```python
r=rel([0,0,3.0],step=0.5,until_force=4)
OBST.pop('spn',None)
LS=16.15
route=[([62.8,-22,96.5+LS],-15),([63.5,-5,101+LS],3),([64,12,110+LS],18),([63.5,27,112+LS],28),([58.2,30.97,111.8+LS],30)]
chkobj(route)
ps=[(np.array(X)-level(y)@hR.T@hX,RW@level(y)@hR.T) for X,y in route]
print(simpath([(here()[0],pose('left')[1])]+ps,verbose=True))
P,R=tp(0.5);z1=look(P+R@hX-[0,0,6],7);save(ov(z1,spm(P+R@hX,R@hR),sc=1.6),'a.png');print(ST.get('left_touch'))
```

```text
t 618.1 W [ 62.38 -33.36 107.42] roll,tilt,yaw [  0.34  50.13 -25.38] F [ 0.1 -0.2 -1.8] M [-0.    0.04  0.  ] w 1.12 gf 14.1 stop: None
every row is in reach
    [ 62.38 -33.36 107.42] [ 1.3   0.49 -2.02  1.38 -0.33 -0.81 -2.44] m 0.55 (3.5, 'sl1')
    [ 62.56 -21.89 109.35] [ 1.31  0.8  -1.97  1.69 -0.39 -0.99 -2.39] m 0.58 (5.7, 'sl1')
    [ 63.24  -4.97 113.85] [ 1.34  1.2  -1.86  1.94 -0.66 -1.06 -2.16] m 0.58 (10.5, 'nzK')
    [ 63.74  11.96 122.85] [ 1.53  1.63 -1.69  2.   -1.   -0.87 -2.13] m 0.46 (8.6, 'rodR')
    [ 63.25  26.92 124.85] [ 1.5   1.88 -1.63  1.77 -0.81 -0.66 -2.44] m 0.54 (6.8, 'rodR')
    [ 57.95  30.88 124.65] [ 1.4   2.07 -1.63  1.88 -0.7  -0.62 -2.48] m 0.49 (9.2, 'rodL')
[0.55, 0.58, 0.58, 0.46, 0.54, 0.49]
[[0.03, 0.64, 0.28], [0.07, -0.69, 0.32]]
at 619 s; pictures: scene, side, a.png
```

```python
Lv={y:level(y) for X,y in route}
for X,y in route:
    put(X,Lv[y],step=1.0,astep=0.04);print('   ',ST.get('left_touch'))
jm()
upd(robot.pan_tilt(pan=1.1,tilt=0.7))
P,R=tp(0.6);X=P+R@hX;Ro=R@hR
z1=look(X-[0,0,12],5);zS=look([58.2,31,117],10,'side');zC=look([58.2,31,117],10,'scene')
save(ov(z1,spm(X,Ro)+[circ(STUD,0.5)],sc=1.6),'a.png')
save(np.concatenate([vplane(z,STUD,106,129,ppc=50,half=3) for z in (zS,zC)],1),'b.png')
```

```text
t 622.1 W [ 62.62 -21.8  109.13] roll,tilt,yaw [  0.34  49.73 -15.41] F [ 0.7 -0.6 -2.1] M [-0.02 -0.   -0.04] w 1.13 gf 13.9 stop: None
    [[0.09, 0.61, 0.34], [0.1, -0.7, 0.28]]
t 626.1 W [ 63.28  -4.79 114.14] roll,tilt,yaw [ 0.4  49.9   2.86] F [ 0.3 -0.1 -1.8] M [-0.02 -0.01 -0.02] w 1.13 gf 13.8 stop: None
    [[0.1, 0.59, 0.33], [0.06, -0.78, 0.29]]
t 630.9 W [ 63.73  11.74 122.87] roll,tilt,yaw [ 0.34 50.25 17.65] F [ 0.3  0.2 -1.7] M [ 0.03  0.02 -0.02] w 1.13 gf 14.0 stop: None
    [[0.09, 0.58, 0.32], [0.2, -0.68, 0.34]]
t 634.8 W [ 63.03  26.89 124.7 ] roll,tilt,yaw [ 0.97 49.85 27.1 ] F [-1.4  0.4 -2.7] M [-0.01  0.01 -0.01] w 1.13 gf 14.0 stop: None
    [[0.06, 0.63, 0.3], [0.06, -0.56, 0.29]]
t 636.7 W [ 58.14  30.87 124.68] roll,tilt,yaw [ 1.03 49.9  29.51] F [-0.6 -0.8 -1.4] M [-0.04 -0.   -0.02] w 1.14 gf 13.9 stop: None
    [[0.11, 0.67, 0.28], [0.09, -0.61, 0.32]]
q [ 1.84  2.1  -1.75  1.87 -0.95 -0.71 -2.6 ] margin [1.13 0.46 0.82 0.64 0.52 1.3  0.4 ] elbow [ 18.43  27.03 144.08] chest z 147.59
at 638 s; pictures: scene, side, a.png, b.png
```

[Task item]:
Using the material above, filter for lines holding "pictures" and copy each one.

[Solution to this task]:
at 619 s; pictures: scene, side, a.png
at 638 s; pictures: scene, side, a.png, b.png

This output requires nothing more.